Als nächstes analysieren Sie elucianische Fraktionen mit SDS-Seiten- und Chole-metrischen Assays, um die Chole-metrischen Assays durchzuführen, die kleine Granzymproben aus elluzischen Fraktionen oder konzentrierten Stämmen in 96 verteilen. Nun, flache Bodenplatten enthalten eine Positiv- und eine Negativkontrolle. Fügen Sie jeweils 100 Mikroliter Assay-Puffer hinzu.

Platte 10 Minuten bei 37 Grad Celsius gut inkubieren. Messen Sie abschließend die optische Dichte bei 405 Nanometern in einem Mikroplatten-Reader. Dieses Protokoll wird hohe Ausbeuten an reinen Granzymen erzeugen, wie dieses repräsentative Kumasi-gefärbte SDS-Seitengel zeigt, das Granzyme BE aus der S-Säule zeigt.

Die rekombinanten Granzyme zeigen eine ähnliche Aktivität wie native Proteasepräparate, wie in diesem farbmetrischen Assay gezeigt, der die rekombinante und die native Granzym-B-Aktivität vergleicht. Wichtig ist, dass die Endo-H-Behandlung darauf hinweist, dass die in HEC 2 93 T-Zellen produzierten Granzyme vollständig glykosyliert sind. Die rekombinanten großen Enzyme sind in der Lage, makromolekulare Proteinsubstrate zu spalten, wie in diesem repräsentativen Granzym, einem Spaltassay unter Verwendung des bakteriellen Proteinsubstrats und der UOCD, gezeigt wird.

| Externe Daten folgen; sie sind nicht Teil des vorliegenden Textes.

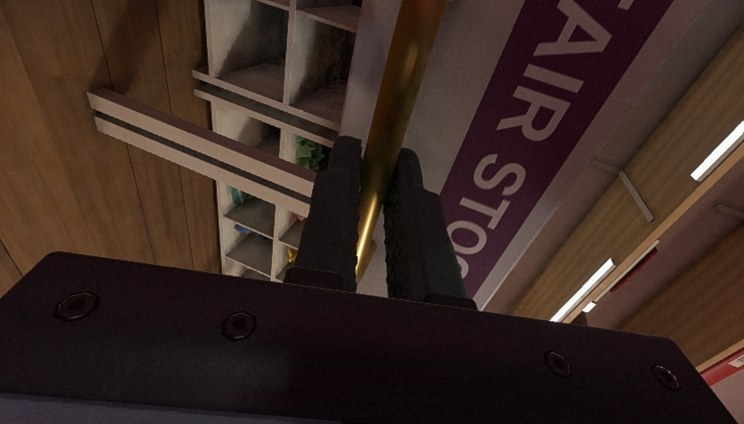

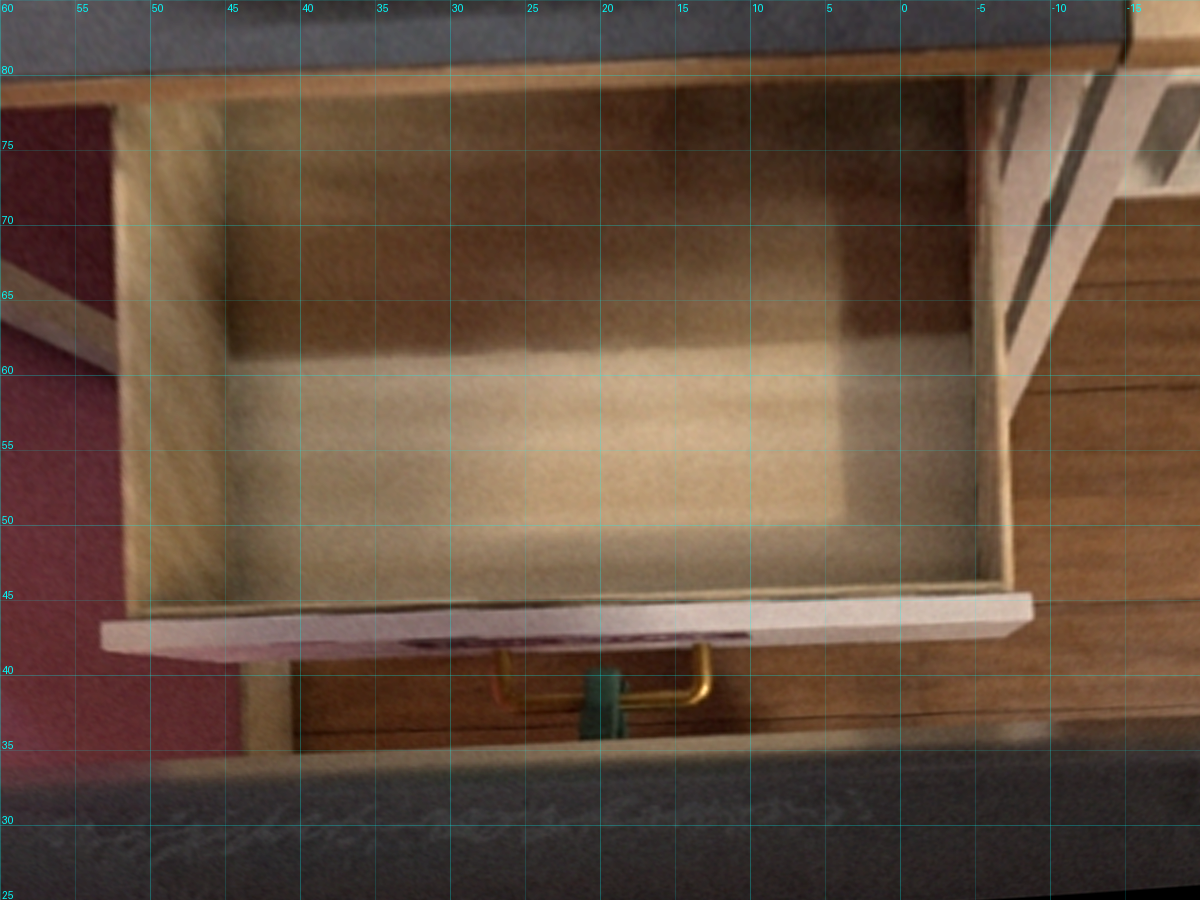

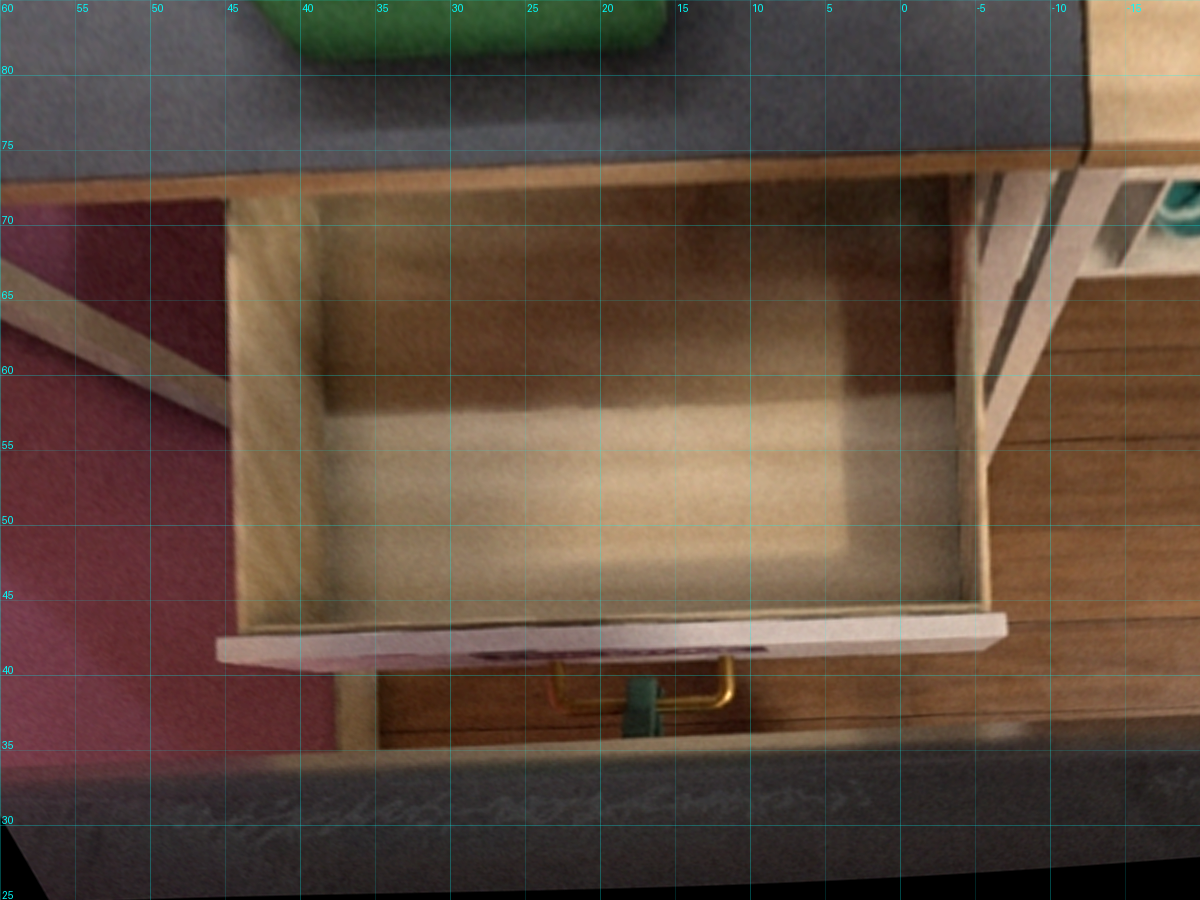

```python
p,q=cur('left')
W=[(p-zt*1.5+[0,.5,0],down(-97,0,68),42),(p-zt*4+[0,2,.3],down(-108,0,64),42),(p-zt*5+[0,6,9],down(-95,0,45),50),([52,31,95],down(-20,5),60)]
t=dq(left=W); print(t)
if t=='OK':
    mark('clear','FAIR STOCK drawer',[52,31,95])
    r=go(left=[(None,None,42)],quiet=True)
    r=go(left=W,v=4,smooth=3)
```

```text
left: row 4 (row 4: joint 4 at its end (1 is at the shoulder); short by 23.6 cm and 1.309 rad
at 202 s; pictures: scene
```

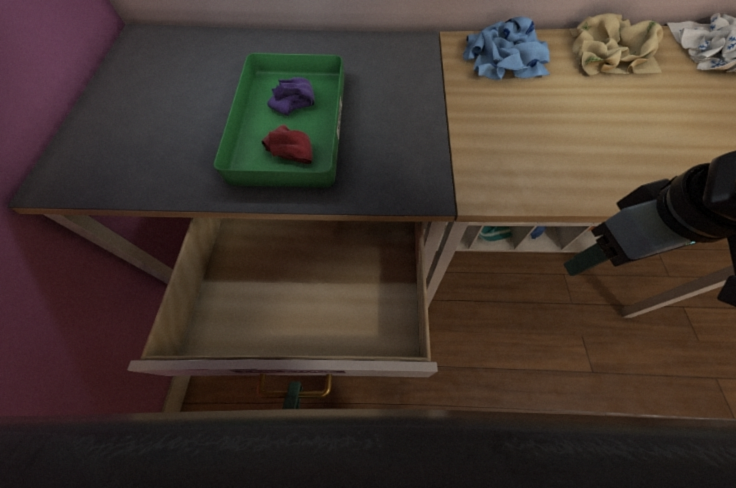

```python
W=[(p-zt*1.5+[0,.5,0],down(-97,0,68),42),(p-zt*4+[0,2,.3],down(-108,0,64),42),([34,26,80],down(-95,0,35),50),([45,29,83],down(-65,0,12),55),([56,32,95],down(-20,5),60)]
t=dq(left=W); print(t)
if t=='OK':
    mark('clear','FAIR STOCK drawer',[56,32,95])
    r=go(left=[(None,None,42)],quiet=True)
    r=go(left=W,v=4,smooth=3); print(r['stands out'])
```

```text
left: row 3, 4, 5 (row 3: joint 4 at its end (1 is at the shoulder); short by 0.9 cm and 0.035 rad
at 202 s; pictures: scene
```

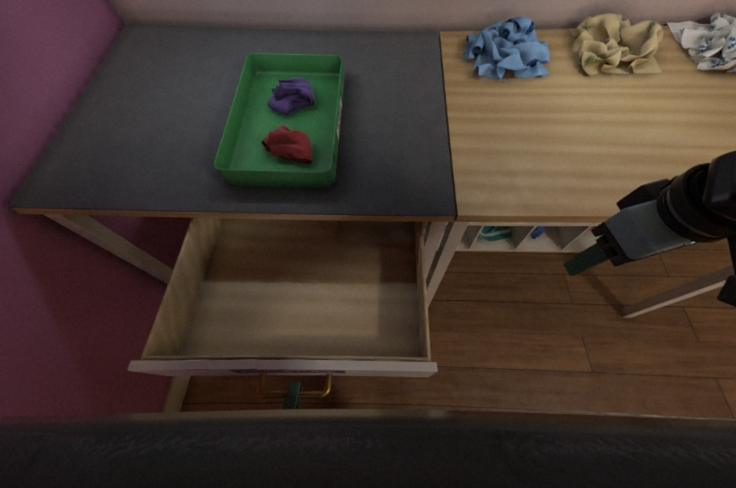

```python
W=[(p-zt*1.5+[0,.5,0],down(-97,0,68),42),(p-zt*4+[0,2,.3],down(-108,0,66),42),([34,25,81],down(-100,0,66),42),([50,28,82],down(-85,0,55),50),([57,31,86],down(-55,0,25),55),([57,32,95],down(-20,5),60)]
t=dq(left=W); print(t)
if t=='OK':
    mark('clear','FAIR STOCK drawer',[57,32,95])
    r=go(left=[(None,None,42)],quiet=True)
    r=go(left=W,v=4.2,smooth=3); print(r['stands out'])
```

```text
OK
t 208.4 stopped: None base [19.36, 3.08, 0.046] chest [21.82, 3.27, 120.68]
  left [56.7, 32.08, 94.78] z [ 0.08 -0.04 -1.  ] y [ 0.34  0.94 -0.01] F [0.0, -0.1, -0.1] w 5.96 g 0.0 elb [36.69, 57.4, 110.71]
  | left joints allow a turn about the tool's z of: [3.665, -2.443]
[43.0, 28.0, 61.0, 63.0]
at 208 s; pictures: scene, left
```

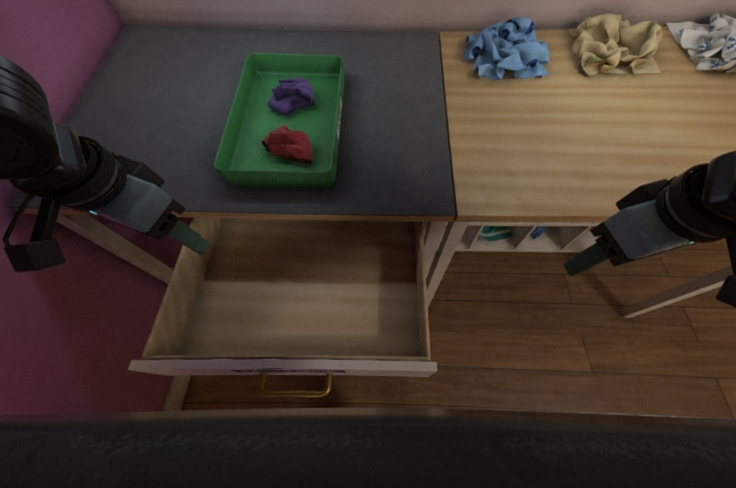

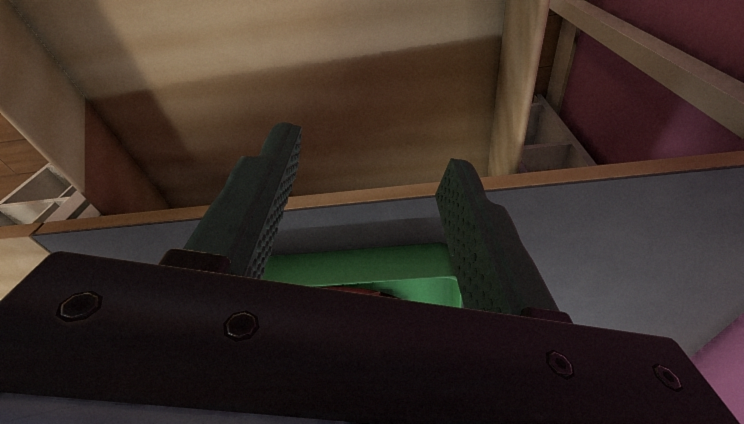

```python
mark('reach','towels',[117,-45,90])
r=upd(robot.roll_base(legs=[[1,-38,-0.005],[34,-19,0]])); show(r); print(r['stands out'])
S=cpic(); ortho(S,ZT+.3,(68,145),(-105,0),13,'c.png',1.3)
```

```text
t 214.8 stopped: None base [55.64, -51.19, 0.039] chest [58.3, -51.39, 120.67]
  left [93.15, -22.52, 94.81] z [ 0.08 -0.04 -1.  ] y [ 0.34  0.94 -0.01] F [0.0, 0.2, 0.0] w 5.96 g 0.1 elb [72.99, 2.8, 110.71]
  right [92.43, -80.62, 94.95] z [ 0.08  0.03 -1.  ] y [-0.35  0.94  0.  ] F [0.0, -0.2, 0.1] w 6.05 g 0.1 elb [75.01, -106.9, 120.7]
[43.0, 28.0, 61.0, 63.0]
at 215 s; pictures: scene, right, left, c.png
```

Hier verschwindet die Bande, die das gespaltene N-O-U-C-D darstellt, langsam mit zunehmender Granzymkonzentration. Nachdem Sie sich dieses Video angesehen haben, sollten Sie ein gutes Verständnis dafür haben, wie man vollständig glykosylierte und proaktive große Enzyme mit hoher Ausbeute in HK 2 93 T-Zellen herstellt.